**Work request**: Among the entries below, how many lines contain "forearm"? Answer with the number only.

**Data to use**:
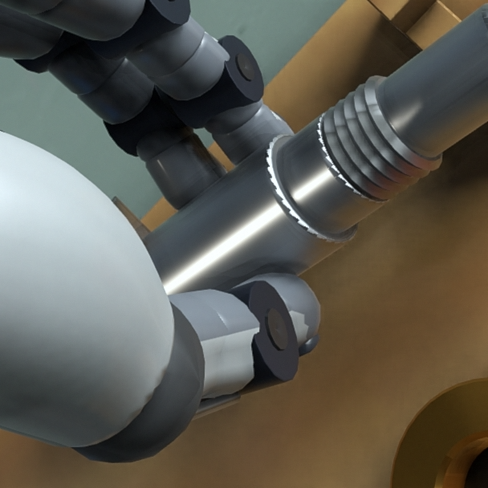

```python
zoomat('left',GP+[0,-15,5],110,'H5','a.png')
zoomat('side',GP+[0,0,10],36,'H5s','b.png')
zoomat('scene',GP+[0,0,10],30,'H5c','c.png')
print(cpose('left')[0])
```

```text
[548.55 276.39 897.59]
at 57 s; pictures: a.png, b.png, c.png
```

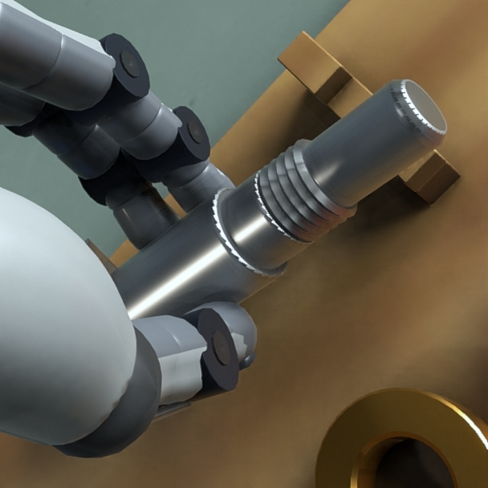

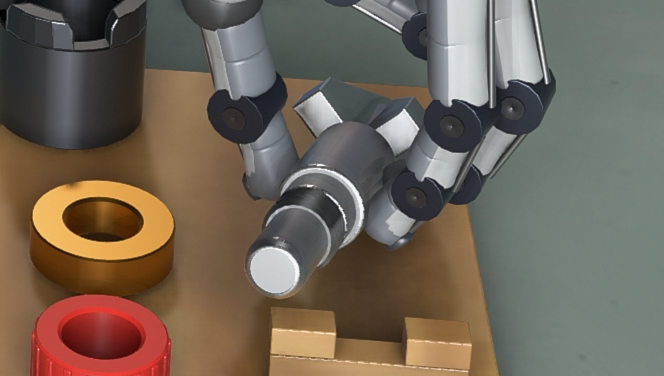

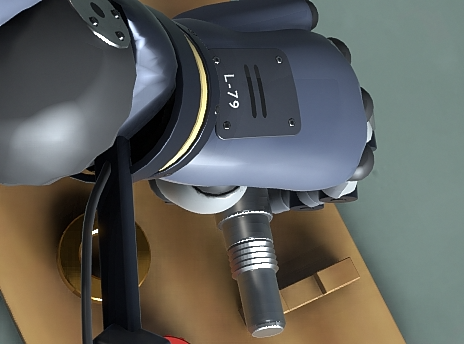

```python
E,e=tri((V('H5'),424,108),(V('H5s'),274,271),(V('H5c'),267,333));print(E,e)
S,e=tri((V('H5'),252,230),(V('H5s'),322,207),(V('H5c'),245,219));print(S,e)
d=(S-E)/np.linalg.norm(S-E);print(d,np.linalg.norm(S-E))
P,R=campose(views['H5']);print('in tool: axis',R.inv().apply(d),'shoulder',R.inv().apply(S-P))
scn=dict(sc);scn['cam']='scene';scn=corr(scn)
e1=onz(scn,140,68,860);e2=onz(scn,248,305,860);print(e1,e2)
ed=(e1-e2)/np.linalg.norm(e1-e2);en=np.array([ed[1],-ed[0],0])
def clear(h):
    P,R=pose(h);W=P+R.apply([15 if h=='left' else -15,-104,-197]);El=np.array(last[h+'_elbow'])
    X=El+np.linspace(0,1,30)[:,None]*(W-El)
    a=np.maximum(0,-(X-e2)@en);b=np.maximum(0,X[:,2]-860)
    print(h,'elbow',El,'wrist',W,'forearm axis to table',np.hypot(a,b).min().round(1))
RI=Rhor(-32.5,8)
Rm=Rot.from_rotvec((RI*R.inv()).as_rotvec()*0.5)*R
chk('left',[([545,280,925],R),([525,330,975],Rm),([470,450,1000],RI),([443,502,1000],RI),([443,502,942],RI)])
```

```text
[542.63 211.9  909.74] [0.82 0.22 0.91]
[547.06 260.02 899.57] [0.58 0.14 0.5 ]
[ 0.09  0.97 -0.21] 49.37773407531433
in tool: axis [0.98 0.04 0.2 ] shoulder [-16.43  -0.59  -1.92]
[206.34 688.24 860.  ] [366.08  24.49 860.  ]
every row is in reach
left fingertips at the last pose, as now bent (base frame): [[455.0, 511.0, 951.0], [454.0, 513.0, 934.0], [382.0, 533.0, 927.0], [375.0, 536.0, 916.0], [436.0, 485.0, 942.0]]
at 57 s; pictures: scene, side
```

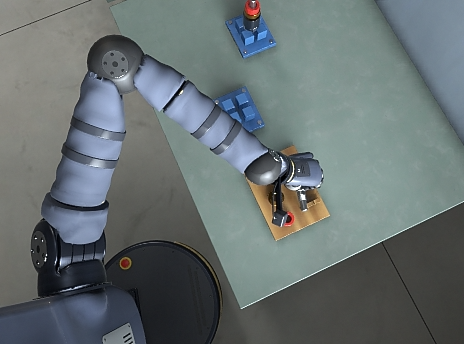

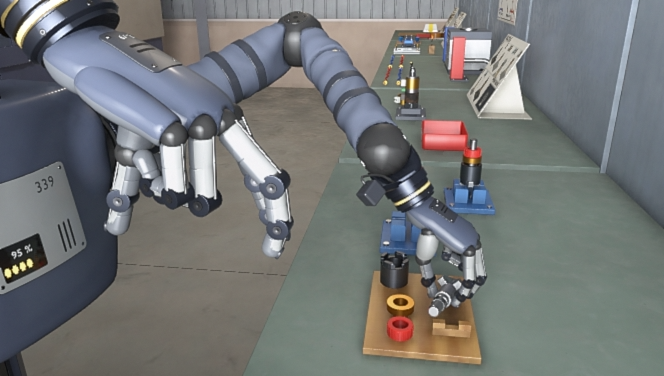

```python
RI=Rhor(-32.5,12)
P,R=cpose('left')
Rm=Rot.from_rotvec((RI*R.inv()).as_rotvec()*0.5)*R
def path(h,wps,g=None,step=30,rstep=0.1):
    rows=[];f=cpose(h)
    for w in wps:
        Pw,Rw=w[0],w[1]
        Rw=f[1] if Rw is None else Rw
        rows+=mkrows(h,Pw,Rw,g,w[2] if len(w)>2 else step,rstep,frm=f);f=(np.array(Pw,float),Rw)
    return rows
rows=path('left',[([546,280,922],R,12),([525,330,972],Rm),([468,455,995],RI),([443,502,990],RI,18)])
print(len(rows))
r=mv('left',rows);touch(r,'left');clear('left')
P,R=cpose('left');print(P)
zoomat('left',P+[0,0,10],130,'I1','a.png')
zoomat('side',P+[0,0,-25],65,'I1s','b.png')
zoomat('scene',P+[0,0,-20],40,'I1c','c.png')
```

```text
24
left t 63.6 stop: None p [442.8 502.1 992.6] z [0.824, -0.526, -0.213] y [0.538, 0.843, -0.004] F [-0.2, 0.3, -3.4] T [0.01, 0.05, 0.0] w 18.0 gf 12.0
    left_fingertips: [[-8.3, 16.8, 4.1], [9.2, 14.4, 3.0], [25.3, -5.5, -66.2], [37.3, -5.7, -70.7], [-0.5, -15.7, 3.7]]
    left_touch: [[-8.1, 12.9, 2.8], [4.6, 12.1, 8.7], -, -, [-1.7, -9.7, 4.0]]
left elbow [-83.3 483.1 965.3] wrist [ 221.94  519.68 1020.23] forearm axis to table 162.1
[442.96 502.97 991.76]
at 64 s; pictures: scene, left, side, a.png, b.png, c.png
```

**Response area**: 2